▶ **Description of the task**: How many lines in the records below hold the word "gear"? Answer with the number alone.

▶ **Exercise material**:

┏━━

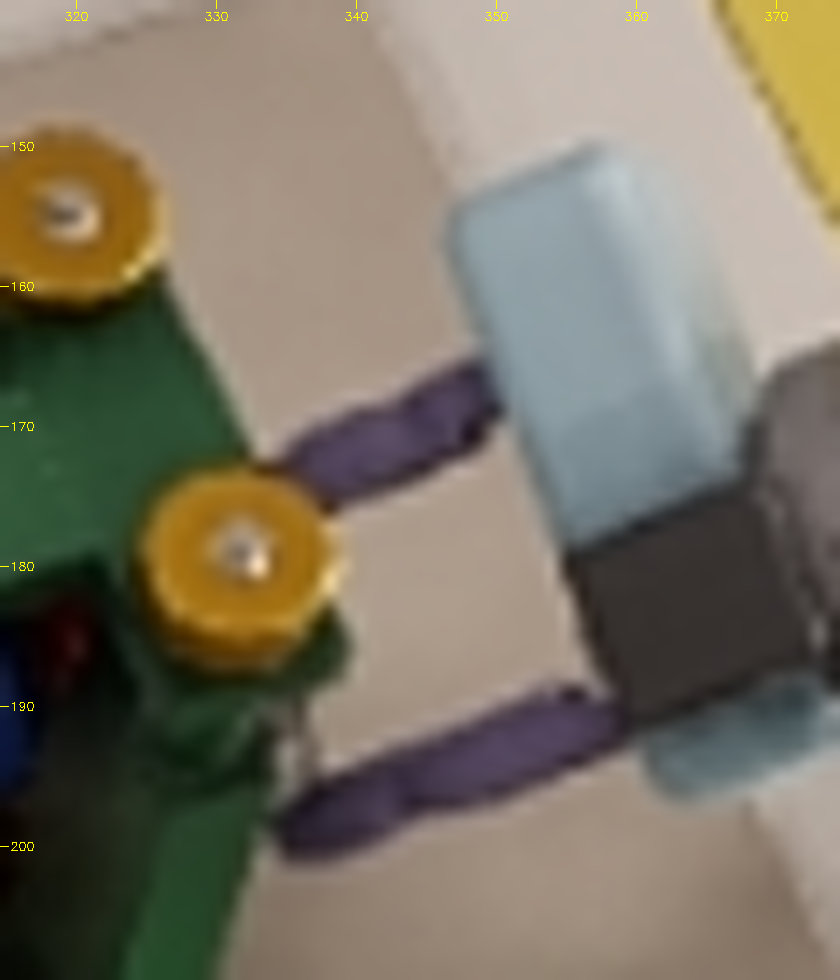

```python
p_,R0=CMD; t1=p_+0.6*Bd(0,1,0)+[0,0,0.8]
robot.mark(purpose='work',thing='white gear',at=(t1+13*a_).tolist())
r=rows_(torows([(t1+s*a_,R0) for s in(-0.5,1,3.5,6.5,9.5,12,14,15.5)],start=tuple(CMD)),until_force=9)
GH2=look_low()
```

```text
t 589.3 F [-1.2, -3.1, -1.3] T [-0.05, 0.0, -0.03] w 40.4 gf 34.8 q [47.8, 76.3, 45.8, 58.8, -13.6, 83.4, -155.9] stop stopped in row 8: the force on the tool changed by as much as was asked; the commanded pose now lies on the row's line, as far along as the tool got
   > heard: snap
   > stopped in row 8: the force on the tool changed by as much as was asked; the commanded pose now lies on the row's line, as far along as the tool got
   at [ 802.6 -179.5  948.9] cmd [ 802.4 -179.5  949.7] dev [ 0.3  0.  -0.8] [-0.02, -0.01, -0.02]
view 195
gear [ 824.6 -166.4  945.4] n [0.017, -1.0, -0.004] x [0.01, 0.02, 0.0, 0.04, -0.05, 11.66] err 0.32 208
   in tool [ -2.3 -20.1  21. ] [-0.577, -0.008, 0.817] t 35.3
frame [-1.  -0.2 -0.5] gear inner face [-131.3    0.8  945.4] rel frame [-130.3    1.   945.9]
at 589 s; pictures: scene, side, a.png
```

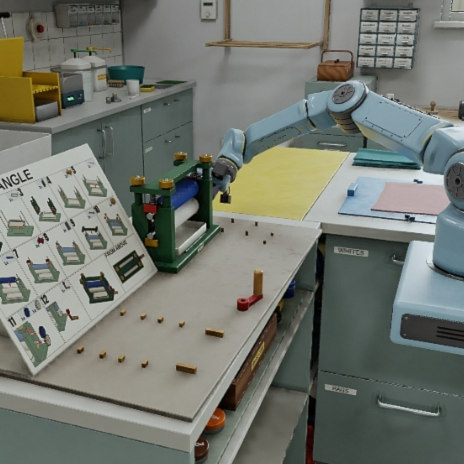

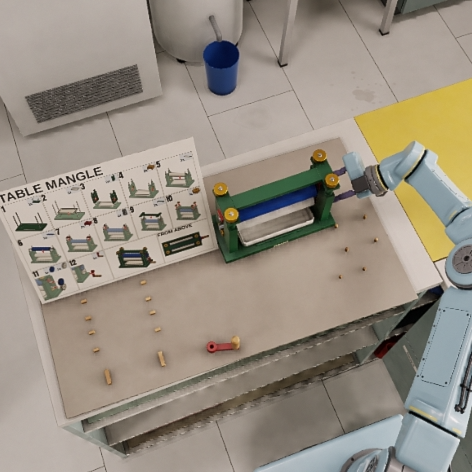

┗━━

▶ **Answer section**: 3